A study published recently in the Lancet dramatically proves the benefits of exercise among people of all ages; researchers in 17 countries looked at 130,000 participants and asked about all kinds of physical activity, looking at everything they did. The study found a huge reduction in death rate for people who did 150 minutes of exercise a week — 30 minutes, 5 days a week. But the most important takeaway was that it didn’t really matter what kind of exercise people did.
"I would dispel the notion of having to put out money to be active," said Dr. Scott Lear, the study lead author and a professor at Simon Fraser University’s Faculty of Health Sciences in Canada, in an email [to VOX]. "Our findings indicate that nonrecreational activity — work, housework, active transportation — is just as beneficial in reducing the risk for premature death and heart disease."
This is critically important for aging baby boomers. As noted in a previous post — This house is not designed to help anyone age gracefully — boomers tend to buy houses where there is little active transportation and few stairs. But the study confirms that the design of our homes and communities matters. Professor Lear notes that "As countries have become more economically prosperous, we've what I'd call engineered activity out of our life," Lear said. "There's a lot of people who think the only way to get physical activity is by putting out money and going to a gym, but that's not the case."

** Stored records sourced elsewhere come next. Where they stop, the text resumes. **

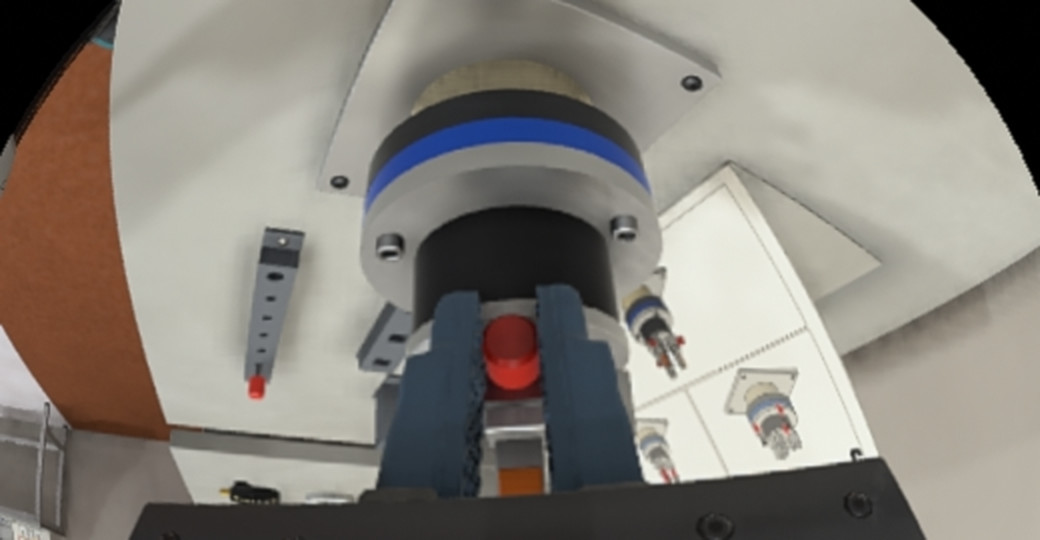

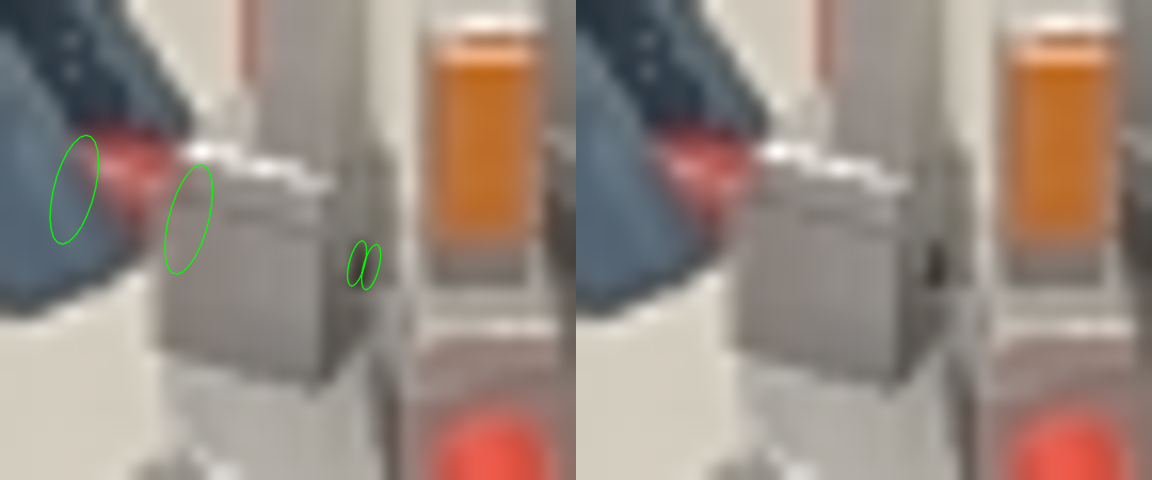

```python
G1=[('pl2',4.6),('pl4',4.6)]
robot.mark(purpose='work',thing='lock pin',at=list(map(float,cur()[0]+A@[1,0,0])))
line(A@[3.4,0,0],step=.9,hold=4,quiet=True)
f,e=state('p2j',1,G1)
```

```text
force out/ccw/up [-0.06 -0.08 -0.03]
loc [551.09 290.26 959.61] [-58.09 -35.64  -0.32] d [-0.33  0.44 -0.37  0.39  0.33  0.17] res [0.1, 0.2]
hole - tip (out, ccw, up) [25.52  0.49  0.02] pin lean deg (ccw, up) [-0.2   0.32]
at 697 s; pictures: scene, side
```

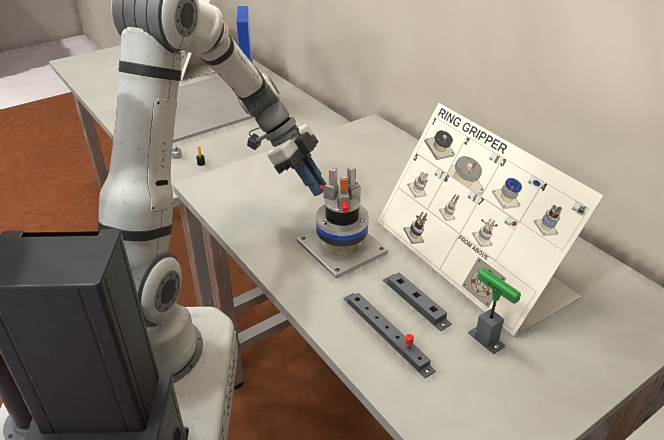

A doctor reviewing the study, Dr. David Alter, [no relation] calls exercise a medicine. "I was struck by the consistency in how important that exercise pill was for health and survival." He tells the CBC that he recommends "doing less intense types of activity, such as climbing stairs, walking a few blocks at a brisk pace, or sweeping instead of vacuuming."
The study concluded that getting that 150 minutes of exercise resulted in a 28 percent reduction in premature death, and a 20 percent reduction in heart disease. From the study:
Our findings demonstrate that physical activity (both recreational and non-recreational) is associated with a lower risk for mortality and major CVD events, which was independent of the type of physical activity and other risk factors. ... Even meeting the physical activity guidelines such as walking for as little as 30 minutes on most days of the week had a substantial benefit.
Meanwhile, another study backs up that point.
Gerontologists and sports physicians at Goethe University Frankfurt have examined the effects of regular exercise on brain metabolism and memory of 60 participants aged between 65 and 85 in a randomised controlled trial. Their conclusion: regular physical exercise not only enhances fitness but also has a positive impact on brain metabolism.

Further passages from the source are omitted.